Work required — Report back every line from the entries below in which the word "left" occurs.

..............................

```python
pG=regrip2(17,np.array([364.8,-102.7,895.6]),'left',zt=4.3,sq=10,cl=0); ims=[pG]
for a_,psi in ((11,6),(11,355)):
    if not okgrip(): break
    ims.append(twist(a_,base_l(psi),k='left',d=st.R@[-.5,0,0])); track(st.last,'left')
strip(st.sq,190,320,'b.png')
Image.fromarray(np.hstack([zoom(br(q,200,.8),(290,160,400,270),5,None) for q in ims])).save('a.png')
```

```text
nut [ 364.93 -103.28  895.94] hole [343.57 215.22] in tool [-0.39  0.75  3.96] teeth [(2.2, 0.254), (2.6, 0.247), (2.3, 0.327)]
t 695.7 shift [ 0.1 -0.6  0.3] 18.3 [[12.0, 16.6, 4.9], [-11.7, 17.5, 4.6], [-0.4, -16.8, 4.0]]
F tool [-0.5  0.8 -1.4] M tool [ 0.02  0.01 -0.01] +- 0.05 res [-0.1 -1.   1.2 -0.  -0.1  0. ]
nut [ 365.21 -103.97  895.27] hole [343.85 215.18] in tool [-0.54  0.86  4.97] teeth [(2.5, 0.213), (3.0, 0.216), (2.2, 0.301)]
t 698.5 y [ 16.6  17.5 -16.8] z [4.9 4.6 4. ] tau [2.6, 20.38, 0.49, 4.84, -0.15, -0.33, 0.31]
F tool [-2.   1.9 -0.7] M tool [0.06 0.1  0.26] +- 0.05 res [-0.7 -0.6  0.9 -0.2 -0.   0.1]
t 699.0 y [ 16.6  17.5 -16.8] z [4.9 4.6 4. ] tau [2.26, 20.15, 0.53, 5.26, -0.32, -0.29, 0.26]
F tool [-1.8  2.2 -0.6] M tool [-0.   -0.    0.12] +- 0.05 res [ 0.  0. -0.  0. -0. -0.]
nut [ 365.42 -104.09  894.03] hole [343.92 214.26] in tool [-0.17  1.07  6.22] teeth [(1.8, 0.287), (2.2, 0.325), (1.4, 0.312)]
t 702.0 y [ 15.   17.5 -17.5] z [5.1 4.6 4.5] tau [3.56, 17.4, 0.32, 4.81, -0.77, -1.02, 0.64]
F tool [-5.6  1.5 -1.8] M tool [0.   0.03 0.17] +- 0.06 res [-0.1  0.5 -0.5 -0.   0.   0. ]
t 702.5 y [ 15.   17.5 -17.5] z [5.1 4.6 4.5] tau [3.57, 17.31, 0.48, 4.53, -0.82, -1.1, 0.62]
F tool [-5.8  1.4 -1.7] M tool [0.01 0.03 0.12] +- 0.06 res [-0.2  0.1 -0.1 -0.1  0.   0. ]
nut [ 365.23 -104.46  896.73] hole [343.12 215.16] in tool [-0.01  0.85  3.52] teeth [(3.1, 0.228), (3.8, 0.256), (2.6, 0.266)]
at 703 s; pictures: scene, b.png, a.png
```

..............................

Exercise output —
pG=regrip2(17,np.array([364.8,-102.7,895.6]),'left',zt=4.3,sq=10,cl=0); ims=[pG]
    ims.append(twist(a_,base_l(psi),k='left',d=st.R@[-.5,0,0])); track(st.last,'left')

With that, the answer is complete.